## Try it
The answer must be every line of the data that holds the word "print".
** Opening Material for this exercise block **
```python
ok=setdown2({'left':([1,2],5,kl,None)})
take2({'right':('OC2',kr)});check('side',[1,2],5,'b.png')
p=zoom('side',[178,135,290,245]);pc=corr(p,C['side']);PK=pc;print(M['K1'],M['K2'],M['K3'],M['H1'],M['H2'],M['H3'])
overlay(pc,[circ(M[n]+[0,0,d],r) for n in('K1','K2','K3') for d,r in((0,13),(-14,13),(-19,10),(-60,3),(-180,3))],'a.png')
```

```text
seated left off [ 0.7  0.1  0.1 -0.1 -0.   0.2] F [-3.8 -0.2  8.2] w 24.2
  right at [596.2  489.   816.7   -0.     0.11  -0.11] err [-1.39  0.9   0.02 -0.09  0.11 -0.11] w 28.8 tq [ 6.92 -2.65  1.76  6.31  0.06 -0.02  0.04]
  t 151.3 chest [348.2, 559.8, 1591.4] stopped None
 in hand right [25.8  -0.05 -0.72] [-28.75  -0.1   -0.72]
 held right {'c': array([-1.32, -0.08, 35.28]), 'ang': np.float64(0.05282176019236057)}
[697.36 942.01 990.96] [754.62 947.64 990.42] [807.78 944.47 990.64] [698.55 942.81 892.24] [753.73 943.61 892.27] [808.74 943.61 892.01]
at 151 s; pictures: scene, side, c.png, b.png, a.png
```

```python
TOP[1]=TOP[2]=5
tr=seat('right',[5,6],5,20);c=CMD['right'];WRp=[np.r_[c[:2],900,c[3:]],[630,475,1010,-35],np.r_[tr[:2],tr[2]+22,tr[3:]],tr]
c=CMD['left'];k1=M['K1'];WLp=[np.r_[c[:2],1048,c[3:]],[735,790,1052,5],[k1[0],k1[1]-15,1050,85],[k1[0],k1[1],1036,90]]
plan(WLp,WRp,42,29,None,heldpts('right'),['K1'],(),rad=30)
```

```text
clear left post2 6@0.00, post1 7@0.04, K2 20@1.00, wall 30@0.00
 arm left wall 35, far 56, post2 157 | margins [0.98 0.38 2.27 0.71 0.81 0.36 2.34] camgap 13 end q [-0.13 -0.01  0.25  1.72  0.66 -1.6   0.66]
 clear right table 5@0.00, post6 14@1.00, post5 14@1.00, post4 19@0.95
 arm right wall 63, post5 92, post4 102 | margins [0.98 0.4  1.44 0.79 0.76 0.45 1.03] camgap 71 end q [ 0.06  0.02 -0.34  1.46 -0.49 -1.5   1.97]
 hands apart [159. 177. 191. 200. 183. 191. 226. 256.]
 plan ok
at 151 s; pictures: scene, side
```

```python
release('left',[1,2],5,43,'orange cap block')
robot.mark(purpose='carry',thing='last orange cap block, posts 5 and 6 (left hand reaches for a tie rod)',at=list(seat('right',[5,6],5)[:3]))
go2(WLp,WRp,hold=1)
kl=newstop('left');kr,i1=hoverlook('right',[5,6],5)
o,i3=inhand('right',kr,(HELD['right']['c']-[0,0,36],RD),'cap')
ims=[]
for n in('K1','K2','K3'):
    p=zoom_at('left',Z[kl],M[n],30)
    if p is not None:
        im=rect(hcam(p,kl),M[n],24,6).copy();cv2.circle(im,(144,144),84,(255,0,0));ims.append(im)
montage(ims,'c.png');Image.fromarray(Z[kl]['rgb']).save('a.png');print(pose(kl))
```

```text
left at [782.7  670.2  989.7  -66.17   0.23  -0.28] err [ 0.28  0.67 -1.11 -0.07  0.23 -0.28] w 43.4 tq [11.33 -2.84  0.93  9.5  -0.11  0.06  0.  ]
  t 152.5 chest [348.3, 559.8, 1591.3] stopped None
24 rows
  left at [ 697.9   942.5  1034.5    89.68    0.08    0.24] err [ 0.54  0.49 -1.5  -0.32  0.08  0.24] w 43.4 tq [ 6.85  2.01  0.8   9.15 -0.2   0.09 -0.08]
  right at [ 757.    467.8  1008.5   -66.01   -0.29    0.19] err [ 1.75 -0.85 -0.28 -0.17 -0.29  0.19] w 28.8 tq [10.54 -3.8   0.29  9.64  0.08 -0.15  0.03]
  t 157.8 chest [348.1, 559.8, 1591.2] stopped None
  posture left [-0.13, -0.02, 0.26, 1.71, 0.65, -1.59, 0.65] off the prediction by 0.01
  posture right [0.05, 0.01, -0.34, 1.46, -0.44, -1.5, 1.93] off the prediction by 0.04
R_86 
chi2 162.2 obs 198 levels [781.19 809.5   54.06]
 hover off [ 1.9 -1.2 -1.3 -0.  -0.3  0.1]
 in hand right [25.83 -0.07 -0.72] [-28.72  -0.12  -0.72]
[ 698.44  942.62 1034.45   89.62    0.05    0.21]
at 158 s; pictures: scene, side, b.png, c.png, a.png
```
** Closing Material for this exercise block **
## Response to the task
p=zoom('side',[178,135,290,245]);pc=corr(p,C['side']);PK=pc;print(M['K1'],M['K2'],M['K3'],M['H1'],M['H2'],M['H3'])
montage(ims,'c.png');Image.fromarray(Z[kl]['rgb']).save('a.png');print(pose(kl))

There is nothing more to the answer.